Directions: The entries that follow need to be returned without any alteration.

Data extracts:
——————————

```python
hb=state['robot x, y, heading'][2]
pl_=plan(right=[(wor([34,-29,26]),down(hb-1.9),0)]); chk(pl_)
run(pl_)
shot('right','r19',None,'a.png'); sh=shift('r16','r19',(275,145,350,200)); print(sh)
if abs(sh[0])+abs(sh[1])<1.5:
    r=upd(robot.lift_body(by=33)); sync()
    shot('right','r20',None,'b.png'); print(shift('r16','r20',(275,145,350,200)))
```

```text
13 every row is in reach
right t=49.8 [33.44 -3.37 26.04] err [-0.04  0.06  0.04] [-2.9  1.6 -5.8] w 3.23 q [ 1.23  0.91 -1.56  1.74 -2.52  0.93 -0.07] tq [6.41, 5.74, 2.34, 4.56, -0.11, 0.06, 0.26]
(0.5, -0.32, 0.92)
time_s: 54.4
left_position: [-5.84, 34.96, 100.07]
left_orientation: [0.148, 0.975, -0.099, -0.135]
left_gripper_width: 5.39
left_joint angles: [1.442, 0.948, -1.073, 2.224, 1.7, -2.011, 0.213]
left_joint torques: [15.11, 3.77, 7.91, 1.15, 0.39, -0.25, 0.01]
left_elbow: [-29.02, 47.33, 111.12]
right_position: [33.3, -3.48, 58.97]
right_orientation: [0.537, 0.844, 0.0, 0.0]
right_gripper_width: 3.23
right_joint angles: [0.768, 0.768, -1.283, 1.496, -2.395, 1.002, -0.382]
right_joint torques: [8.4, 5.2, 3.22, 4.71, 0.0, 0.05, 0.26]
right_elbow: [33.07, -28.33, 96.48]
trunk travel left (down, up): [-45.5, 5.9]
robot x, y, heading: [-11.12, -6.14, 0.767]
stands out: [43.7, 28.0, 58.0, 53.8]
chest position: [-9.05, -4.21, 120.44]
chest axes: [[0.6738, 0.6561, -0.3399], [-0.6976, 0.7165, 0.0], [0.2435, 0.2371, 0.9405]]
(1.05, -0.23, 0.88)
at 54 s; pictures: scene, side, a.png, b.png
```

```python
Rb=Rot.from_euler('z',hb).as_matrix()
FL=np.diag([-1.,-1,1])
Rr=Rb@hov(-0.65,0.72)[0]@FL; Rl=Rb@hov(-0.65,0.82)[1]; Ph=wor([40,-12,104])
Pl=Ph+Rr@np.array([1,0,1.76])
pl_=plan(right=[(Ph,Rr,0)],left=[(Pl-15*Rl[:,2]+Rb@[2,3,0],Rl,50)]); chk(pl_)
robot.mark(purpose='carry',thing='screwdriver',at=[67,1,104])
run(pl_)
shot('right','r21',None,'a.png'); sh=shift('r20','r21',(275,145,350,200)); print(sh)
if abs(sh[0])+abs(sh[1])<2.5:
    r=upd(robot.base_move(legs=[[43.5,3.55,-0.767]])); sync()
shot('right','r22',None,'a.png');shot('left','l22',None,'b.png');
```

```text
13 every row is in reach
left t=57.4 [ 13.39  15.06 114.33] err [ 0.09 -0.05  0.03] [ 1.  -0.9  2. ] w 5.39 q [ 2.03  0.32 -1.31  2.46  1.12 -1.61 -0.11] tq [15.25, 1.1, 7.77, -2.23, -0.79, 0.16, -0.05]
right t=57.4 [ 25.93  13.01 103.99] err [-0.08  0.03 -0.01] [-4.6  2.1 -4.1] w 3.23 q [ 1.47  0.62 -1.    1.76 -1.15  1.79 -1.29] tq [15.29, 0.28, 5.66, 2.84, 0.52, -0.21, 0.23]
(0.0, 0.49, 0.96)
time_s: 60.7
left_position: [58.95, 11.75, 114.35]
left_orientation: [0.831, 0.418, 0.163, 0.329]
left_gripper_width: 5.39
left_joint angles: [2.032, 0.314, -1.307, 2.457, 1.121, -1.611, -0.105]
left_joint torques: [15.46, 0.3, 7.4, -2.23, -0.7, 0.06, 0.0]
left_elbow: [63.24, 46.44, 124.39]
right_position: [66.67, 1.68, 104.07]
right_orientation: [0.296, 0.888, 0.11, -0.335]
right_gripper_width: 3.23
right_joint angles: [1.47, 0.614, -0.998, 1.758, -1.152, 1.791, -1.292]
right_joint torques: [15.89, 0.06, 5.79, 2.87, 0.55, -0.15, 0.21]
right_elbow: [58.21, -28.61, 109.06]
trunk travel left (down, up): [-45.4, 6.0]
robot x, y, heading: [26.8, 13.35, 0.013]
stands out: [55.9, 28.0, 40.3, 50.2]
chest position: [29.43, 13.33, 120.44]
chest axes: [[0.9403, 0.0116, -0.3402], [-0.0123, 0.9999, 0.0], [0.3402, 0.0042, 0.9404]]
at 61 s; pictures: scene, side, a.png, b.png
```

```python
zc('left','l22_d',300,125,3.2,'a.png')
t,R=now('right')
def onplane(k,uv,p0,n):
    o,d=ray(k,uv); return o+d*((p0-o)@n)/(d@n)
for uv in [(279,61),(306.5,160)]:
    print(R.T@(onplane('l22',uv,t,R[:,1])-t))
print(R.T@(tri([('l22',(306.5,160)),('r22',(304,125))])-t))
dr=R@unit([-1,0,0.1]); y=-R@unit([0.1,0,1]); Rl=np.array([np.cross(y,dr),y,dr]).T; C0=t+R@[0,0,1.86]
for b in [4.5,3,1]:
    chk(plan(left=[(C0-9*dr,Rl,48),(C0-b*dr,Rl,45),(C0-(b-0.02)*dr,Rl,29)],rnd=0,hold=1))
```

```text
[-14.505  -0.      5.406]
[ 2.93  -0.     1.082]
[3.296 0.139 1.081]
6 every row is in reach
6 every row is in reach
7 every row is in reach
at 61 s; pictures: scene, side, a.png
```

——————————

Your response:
```python
hb=state['robot x, y, heading'][2]
pl_=plan(right=[(wor([34,-29,26]),down(hb-1.9),0)]); chk(pl_)
run(pl_)
shot('right','r19',None,'a.png'); sh=shift('r16','r19',(275,145,350,200)); print(sh)
if abs(sh[0])+abs(sh[1])<1.5:
    r=upd(robot.lift_body(by=33)); sync()
    shot('right','r20',None,'b.png'); print(shift('r16','r20',(275,145,350,200)))
```

```text
13 every row is in reach
right t=49.8 [33.44 -3.37 26.04] err [-0.04  0.06  0.04] [-2.9  1.6 -5.8] w 3.23 q [ 1.23  0.91 -1.56  1.74 -2.52  0.93 -0.07] tq [6.41, 5.74, 2.34, 4.56, -0.11, 0.06, 0.26]
(0.5, -0.32, 0.92)
time_s: 54.4
left_position: [-5.84, 34.96, 100.07]
left_orientation: [0.148, 0.975, -0.099, -0.135]
left_gripper_width: 5.39
left_joint angles: [1.442, 0.948, -1.073, 2.224, 1.7, -2.011, 0.213]
left_joint torques: [15.11, 3.77, 7.91, 1.15, 0.39, -0.25, 0.01]
left_elbow: [-29.02, 47.33, 111.12]
right_position: [33.3, -3.48, 58.97]
right_orientation: [0.537, 0.844, 0.0, 0.0]
right_gripper_width: 3.23
right_joint angles: [0.768, 0.768, -1.283, 1.496, -2.395, 1.002, -0.382]
right_joint torques: [8.4, 5.2, 3.22, 4.71, 0.0, 0.05, 0.26]
right_elbow: [33.07, -28.33, 96.48]
trunk travel left (down, up): [-45.5, 5.9]
robot x, y, heading: [-11.12, -6.14, 0.767]
stands out: [43.7, 28.0, 58.0, 53.8]
chest position: [-9.05, -4.21, 120.44]
chest axes: [[0.6738, 0.6561, -0.3399], [-0.6976, 0.7165, 0.0], [0.2435, 0.2371, 0.9405]]
(1.05, -0.23, 0.88)
at 54 s; pictures: scene, side, a.png, b.png
```

```python
Rb=Rot.from_euler('z',hb).as_matrix()
FL=np.diag([-1.,-1,1])
Rr=Rb@hov(-0.65,0.72)[0]@FL; Rl=Rb@hov(-0.65,0.82)[1]; Ph=wor([40,-12,104])
Pl=Ph+Rr@np.array([1,0,1.76])
pl_=plan(right=[(Ph,Rr,0)],left=[(Pl-15*Rl[:,2]+Rb@[2,3,0],Rl,50)]); chk(pl_)
robot.mark(purpose='carry',thing='screwdriver',at=[67,1,104])
run(pl_)
shot('right','r21',None,'a.png'); sh=shift('r20','r21',(275,145,350,200)); print(sh)
if abs(sh[0])+abs(sh[1])<2.5:
    r=upd(robot.base_move(legs=[[43.5,3.55,-0.767]])); sync()
shot('right','r22',None,'a.png');shot('left','l22',None,'b.png');
```

```text
13 every row is in reach
left t=57.4 [ 13.39  15.06 114.33] err [ 0.09 -0.05  0.03] [ 1.  -0.9  2. ] w 5.39 q [ 2.03  0.32 -1.31  2.46  1.12 -1.61 -0.11] tq [15.25, 1.1, 7.77, -2.23, -0.79, 0.16, -0.05]
right t=57.4 [ 25.93  13.01 103.99] err [-0.08  0.03 -0.01] [-4.6  2.1 -4.1] w 3.23 q [ 1.47  0.62 -1.    1.76 -1.15  1.79 -1.29] tq [15.29, 0.28, 5.66, 2.84, 0.52, -0.21, 0.23]
(0.0, 0.49, 0.96)
time_s: 60.7
left_position: [58.95, 11.75, 114.35]
left_orientation: [0.831, 0.418, 0.163, 0.329]
left_gripper_width: 5.39
left_joint angles: [2.032, 0.314, -1.307, 2.457, 1.121, -1.611, -0.105]
left_joint torques: [15.46, 0.3, 7.4, -2.23, -0.7, 0.06, 0.0]
left_elbow: [63.24, 46.44, 124.39]
right_position: [66.67, 1.68, 104.07]
right_orientation: [0.296, 0.888, 0.11, -0.335]
right_gripper_width: 3.23
right_joint angles: [1.47, 0.614, -0.998, 1.758, -1.152, 1.791, -1.292]
right_joint torques: [15.89, 0.06, 5.79, 2.87, 0.55, -0.15, 0.21]
right_elbow: [58.21, -28.61, 109.06]
trunk travel left (down, up): [-45.4, 6.0]
robot x, y, heading: [26.8, 13.35, 0.013]
stands out: [55.9, 28.0, 40.3, 50.2]
chest position: [29.43, 13.33, 120.44]
chest axes: [[0.9403, 0.0116, -0.3402], [-0.0123, 0.9999, 0.0], [0.3402, 0.0042, 0.9404]]
at 61 s; pictures: scene, side, a.png, b.png
```

```python
zc('left','l22_d',300,125,3.2,'a.png')
t,R=now('right')
def onplane(k,uv,p0,n):
    o,d=ray(k,uv); return o+d*((p0-o)@n)/(d@n)
for uv in [(279,61),(306.5,160)]:
    print(R.T@(onplane('l22',uv,t,R[:,1])-t))
print(R.T@(tri([('l22',(306.5,160)),('r22',(304,125))])-t))
dr=R@unit([-1,0,0.1]); y=-R@unit([0.1,0,1]); Rl=np.array([np.cross(y,dr),y,dr]).T; C0=t+R@[0,0,1.86]
for b in [4.5,3,1]:
    chk(plan(left=[(C0-9*dr,Rl,48),(C0-b*dr,Rl,45),(C0-(b-0.02)*dr,Rl,29)],rnd=0,hold=1))
```

```text
[-14.505  -0.      5.406]
[ 2.93  -0.     1.082]
[3.296 0.139 1.081]
6 every row is in reach
6 every row is in reach
7 every row is in reach
at 61 s; pictures: scene, side, a.png
```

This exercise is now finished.